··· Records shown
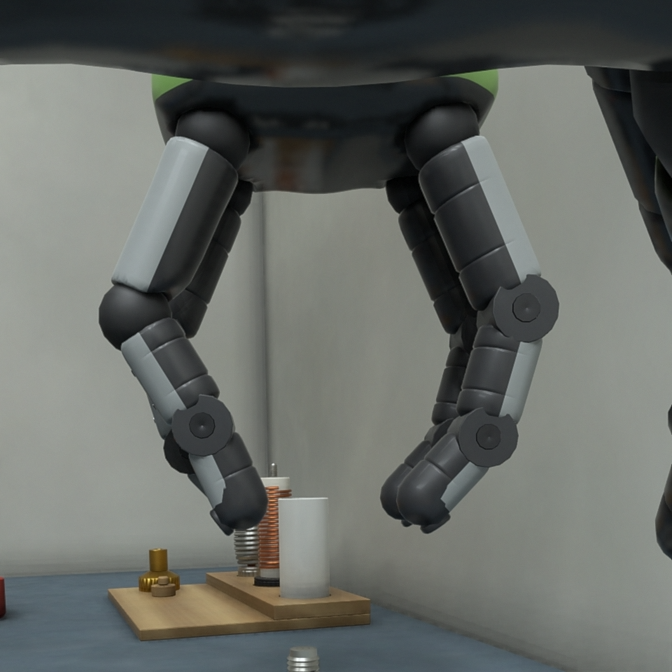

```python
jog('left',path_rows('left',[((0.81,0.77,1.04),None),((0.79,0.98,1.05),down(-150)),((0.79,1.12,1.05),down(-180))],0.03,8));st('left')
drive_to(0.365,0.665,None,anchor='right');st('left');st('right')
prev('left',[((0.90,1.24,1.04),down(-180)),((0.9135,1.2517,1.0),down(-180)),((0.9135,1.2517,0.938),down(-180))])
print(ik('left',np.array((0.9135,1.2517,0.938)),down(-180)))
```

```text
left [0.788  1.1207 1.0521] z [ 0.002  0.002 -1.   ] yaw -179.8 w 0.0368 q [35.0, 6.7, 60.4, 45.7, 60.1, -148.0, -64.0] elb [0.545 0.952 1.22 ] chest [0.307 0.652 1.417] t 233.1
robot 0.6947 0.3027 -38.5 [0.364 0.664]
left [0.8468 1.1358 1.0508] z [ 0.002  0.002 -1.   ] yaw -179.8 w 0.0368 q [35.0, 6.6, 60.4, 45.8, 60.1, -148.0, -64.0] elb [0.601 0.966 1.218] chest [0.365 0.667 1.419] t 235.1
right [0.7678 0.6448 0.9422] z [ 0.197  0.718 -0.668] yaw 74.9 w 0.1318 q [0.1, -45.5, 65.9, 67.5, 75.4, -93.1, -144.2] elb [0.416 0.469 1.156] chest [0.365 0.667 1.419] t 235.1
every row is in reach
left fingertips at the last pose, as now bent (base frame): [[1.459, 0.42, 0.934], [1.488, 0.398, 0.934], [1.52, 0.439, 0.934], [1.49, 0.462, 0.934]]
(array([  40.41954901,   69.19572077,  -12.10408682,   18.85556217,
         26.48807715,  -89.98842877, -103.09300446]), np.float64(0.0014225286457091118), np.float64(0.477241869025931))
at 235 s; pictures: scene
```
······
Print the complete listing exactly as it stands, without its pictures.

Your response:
```python
jog('left',path_rows('left',[((0.81,0.77,1.04),None),((0.79,0.98,1.05),down(-150)),((0.79,1.12,1.05),down(-180))],0.03,8));st('left')
drive_to(0.365,0.665,None,anchor='right');st('left');st('right')
prev('left',[((0.90,1.24,1.04),down(-180)),((0.9135,1.2517,1.0),down(-180)),((0.9135,1.2517,0.938),down(-180))])
print(ik('left',np.array((0.9135,1.2517,0.938)),down(-180)))
```

```text
left [0.788  1.1207 1.0521] z [ 0.002  0.002 -1.   ] yaw -179.8 w 0.0368 q [35.0, 6.7, 60.4, 45.7, 60.1, -148.0, -64.0] elb [0.545 0.952 1.22 ] chest [0.307 0.652 1.417] t 233.1
robot 0.6947 0.3027 -38.5 [0.364 0.664]
left [0.8468 1.1358 1.0508] z [ 0.002  0.002 -1.   ] yaw -179.8 w 0.0368 q [35.0, 6.6, 60.4, 45.8, 60.1, -148.0, -64.0] elb [0.601 0.966 1.218] chest [0.365 0.667 1.419] t 235.1
right [0.7678 0.6448 0.9422] z [ 0.197  0.718 -0.668] yaw 74.9 w 0.1318 q [0.1, -45.5, 65.9, 67.5, 75.4, -93.1, -144.2] elb [0.416 0.469 1.156] chest [0.365 0.667 1.419] t 235.1
every row is in reach
left fingertips at the last pose, as now bent (base frame): [[1.459, 0.42, 0.934], [1.488, 0.398, 0.934], [1.52, 0.439, 0.934], [1.49, 0.462, 0.934]]
(array([  40.41954901,   69.19572077,  -12.10408682,   18.85556217,
         26.48807715,  -89.98842877, -103.09300446]), np.float64(0.0014225286457091118), np.float64(0.477241869025931))
at 235 s; pictures: scene
```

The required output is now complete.